In accordance with the provision of article L 441-6 of French law “Code du Commerce”, modified by the law of 22nd March 2012, in the event of late payment, Customer shall be indebted and liable to late payment penalties represented of 40 Euros for recovery costs.

[35]   The difficulty with the above clause is that does not, on its face, refer to interest, rather only a “payment penalty”.

[36]The invoices issued by Actility contain the following:

Any incident of payment is subject to penalties for delay.  Pursuant  to Article L 441-6 of the French Commercial Code, penalties for late payment at an annual rate of 20% and an indemnity of € 40 are payable in the absence of payment on the day following the payment date shown on the invoice.

[37]   As Miss Jamieson said, an attempt to introduce a right to claim interest in an invoice will usually come too late to have any contractual effect. Whether here there were sufficient invoices to say that the terms of the invoices had become part of the Agreement, is not a matter suitable for determination in the statutory demand context.
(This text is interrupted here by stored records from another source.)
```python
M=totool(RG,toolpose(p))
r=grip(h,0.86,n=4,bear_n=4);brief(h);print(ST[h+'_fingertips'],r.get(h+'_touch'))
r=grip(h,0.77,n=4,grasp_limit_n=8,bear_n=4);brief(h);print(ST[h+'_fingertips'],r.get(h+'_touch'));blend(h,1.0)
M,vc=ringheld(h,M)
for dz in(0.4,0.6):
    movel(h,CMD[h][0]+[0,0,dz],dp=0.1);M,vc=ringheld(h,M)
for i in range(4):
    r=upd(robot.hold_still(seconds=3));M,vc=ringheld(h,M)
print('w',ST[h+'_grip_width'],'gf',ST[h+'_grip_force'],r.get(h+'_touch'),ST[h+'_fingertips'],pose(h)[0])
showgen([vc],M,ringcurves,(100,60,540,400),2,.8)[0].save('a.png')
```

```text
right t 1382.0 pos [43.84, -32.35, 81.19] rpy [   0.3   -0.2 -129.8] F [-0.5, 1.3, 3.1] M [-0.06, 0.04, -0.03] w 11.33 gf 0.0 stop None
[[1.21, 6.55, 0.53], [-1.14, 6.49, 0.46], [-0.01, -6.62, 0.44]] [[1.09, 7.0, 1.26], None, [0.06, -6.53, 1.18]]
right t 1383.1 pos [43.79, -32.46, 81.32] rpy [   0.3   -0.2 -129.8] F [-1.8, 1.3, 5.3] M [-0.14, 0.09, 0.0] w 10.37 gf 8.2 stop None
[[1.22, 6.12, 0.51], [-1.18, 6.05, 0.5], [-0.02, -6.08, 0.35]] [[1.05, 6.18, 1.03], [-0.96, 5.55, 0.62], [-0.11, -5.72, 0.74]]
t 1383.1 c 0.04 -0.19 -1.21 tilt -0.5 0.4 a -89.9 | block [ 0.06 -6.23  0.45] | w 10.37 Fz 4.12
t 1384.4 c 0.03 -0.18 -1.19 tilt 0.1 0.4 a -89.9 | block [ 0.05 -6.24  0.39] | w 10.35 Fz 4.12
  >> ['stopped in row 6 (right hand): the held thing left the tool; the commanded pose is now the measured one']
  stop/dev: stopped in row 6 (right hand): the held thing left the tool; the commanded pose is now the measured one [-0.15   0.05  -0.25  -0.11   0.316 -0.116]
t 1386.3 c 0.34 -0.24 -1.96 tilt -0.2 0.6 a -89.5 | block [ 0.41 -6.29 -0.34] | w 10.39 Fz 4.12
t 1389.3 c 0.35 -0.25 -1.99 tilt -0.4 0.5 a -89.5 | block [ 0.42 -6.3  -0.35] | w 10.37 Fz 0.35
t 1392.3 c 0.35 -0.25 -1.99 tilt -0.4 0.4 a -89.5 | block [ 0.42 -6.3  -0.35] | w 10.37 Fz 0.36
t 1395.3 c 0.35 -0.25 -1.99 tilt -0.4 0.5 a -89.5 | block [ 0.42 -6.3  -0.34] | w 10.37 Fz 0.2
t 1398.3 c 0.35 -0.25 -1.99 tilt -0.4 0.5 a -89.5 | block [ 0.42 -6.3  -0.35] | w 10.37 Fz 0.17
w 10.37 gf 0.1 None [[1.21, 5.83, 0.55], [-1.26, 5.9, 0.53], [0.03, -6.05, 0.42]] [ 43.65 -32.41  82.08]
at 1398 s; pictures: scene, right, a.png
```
[38]   A further point is that at no time prior to the issuing of the statutory demand had Actility separately calculated and invoiced the amount claimed for interest. In order for a debt to be subject to a statutory demand, it must be due and payable prior to the issuing of the demand.5 That did not occur here. If a claim for interest is possible here, then it was not due and payable at the time of the issuing of the demand and therefore should not have been included in the demand.

[39]   I am satisfied that the statutory demand should be set aside to the extent of the interest claim.

[40]   Taking into account the amount of the statutory demand, less the amount claimed for interest, and less the adjustments I have referred to earlier, the statutory demand is set aside, save for the sum of €458,544.

[41]   The time for compliance with the statutory demand is extended by 10 working days, the first day of the 10 working days is 11 June 2020. If the amount is not paid within the 10 working days, then Actility is free to take such steps in reliance on the unmet statutory demand as it thinks fit.

Costs

[42]In my view, costs should follow the event on a 2B basis.

[43]   Mr Jeffcott suggested that the claim by YellowWood that services were not provided in the context I have set out, was disingenuous and that should perhaps reflect on costs. However, given the demand was overstated in respect of the item of plant referred to earlier, and in respect of interest, I consider that costs on a 2B basis in favour of Actility is a fair outcome in respect of costs.

Associate Judge Lester

Solicitors:

Tavendale and Partners, Christchurch Lowndes Ltd, Auckland


5      Companies Act 1993, s 289(2)(a).